Sanity and the Resurrection

by Fr. Patrick Henry Reardon

From the beginning, the proclamation of the Gospel has always involved a claim that the full weight of universal human wisdom declares to be impossible: the resurrection of a man who had been dead in his grave for a couple of days—as distinct from the resuscitation of someone apparently dead

This claim, without which there is no Gospel, is the primary component of the “folly” mentioned by the Apostle Paul as inevitably characteristic of the Christian message. That is to say, those who proclaim the Gospel declare to have happened a thing everybody knows cannot happen.

For this reason, those who believe the Gospel inevitably find themselves separated from what the rest of the human race considers normal and sane. They willingly place themselves outside of every premise and expectation common to the race of men. From the minute they accept the Gospel thesis, they implicitly declare that they no longer care a fig about what the rest of the world thinks; they are prepared to be regarded as fools on the earth. Believers go for broke. They have burned their bridges with respect to this world. All their eggs are in the Easter basket.

On the other hand, this detachment from the expectations of the world is the source of an immense practical freedom for the Christian people. Liberated from mankind’s most fundamental premise and most tenacious preconception—namely, the impossibility that the dead should rise—Christians start from scratch with respect to human opinion on any matter whatever. If they refuse to concede to human wisdom at least that primary premise, there is never again a compelling reason to concede any point to human wisdom.

The first preachers of the Gospel were completely aware of this fact, being quite familiar with the world’s ingrained prejudice about the finality of death. They faced the problem squarely, armed only with the convictions of conscience.

They were especially careful not to let the Resurrection of Christ become some sort of “spiritual” experience. Had they spoken of the risen Christ as a kind of incorporeal vision or phantom, someone spiritually who “lived on” after death, their message would surely have met acceptance from many of their contemporaries. Christians did not succumb to that temptation, however. They insisted that Jesus rose in his very body, the body numerically identical to the one in which he died on the cross.

The Gospel accounts—in the measure they reflect Christian apologetics—are emphatic on this point.

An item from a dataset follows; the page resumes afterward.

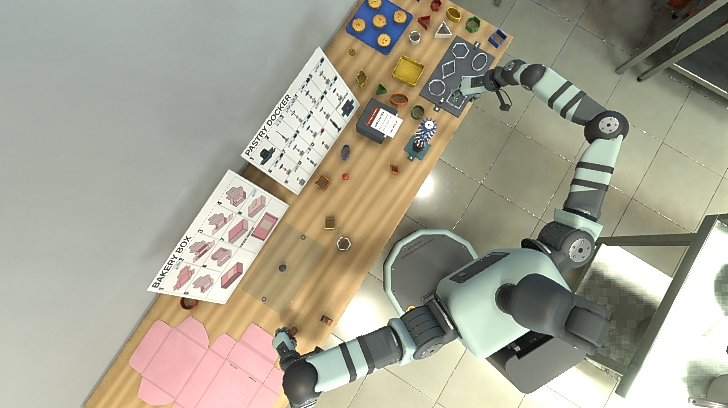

The risen Jesus commands his friends:

“Behold my hands and my feet, that it is I myself. Handle me and see, for a spirit does not have flesh and bones as you see I have” (Luke 24:38).

The post-Resurrection accounts depict Jesus as being touched (John 20:27), embraced (Matthew 28:9), and clung to (John 20:17).

These experiences were physical. The Apostle Peter later described them to the friends of Cornelius:

“God raised him up on the third day, and showed him openly, not to all the people, but to witnesses chosen before by God—to us who ate and drank with him after he arose from the dead” (Acts 10:41).

One of those meals was a hot breakfast, which the risen Jesus prepared for his friends (John 21:9). There was nothing incorporeal or visionary about that breakfast picnic on the beach.

At the same time, those who preached the Resurrection of Christ did not think he had simply been restored to what he was before. He was not a resuscitated corpse. They knew him to be alive in an entirely new way—alive beyond the reach of death. He was risen, said the Apostle Paul,

“in power” (Romans 1:4).

To those who believed in the Gospel, the physical body of Jesus, risen from the grave, was proof that death had been definitively conquered:

“Christ, having been raised from the dead, dies no more. Death no longer has dominion over Him. In that he died, he died to sin once for all; but in that he lives, he lives to God” (Romans 6:9-10).

Even though Jesus’ risen body was physical, therefore, those who bore witness to it also mentioned that it had been set free from the usual physical limitations. Just as it was free from the domination of death, so it was liberated from ordinary physical restrictions, such as those imposed, for example, by closed doors. That is to say, rising from the dead, Jesus showed himself completely free from every human expectation—not only death, but even the laws of physics.